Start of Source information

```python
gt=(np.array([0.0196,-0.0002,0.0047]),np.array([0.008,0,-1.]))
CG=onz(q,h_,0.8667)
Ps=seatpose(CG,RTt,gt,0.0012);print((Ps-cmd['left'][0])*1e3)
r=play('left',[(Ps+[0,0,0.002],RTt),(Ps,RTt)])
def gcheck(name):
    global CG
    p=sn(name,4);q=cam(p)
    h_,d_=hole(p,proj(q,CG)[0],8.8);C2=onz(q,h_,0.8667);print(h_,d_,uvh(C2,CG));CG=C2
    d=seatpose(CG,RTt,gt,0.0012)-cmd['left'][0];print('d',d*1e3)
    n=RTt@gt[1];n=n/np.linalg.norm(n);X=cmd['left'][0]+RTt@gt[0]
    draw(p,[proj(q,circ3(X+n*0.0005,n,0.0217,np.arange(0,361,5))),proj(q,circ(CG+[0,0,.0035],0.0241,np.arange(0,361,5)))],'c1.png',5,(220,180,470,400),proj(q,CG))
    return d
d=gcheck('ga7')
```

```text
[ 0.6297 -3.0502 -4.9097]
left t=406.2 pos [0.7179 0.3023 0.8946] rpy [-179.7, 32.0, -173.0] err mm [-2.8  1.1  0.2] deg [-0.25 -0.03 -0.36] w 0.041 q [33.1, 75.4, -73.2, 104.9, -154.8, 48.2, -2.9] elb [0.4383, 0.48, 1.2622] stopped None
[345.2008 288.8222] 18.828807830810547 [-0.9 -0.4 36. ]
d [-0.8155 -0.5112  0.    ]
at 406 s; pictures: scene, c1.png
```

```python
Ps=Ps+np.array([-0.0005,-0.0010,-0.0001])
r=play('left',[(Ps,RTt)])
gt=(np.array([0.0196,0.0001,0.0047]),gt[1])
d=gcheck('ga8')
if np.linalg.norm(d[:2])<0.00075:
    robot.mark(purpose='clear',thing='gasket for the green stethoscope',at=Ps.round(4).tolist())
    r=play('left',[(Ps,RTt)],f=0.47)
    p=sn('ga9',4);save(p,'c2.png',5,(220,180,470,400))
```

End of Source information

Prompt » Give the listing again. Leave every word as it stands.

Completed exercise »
```python
gt=(np.array([0.0196,-0.0002,0.0047]),np.array([0.008,0,-1.]))
CG=onz(q,h_,0.8667)
Ps=seatpose(CG,RTt,gt,0.0012);print((Ps-cmd['left'][0])*1e3)
r=play('left',[(Ps+[0,0,0.002],RTt),(Ps,RTt)])
def gcheck(name):
    global CG
    p=sn(name,4);q=cam(p)
    h_,d_=hole(p,proj(q,CG)[0],8.8);C2=onz(q,h_,0.8667);print(h_,d_,uvh(C2,CG));CG=C2
    d=seatpose(CG,RTt,gt,0.0012)-cmd['left'][0];print('d',d*1e3)
    n=RTt@gt[1];n=n/np.linalg.norm(n);X=cmd['left'][0]+RTt@gt[0]
    draw(p,[proj(q,circ3(X+n*0.0005,n,0.0217,np.arange(0,361,5))),proj(q,circ(CG+[0,0,.0035],0.0241,np.arange(0,361,5)))],'c1.png',5,(220,180,470,400),proj(q,CG))
    return d
d=gcheck('ga7')
```

```text
[ 0.6297 -3.0502 -4.9097]
left t=406.2 pos [0.7179 0.3023 0.8946] rpy [-179.7, 32.0, -173.0] err mm [-2.8  1.1  0.2] deg [-0.25 -0.03 -0.36] w 0.041 q [33.1, 75.4, -73.2, 104.9, -154.8, 48.2, -2.9] elb [0.4383, 0.48, 1.2622] stopped None
[345.2008 288.8222] 18.828807830810547 [-0.9 -0.4 36. ]
d [-0.8155 -0.5112  0.    ]
at 406 s; pictures: scene, c1.png
```

```python
Ps=Ps+np.array([-0.0005,-0.0010,-0.0001])
r=play('left',[(Ps,RTt)])
gt=(np.array([0.0196,0.0001,0.0047]),gt[1])
d=gcheck('ga8')
if np.linalg.norm(d[:2])<0.00075:
    robot.mark(purpose='clear',thing='gasket for the green stethoscope',at=Ps.round(4).tolist())
    r=play('left',[(Ps,RTt)],f=0.47)
    p=sn('ga9',4);save(p,'c2.png',5,(220,180,470,400))
```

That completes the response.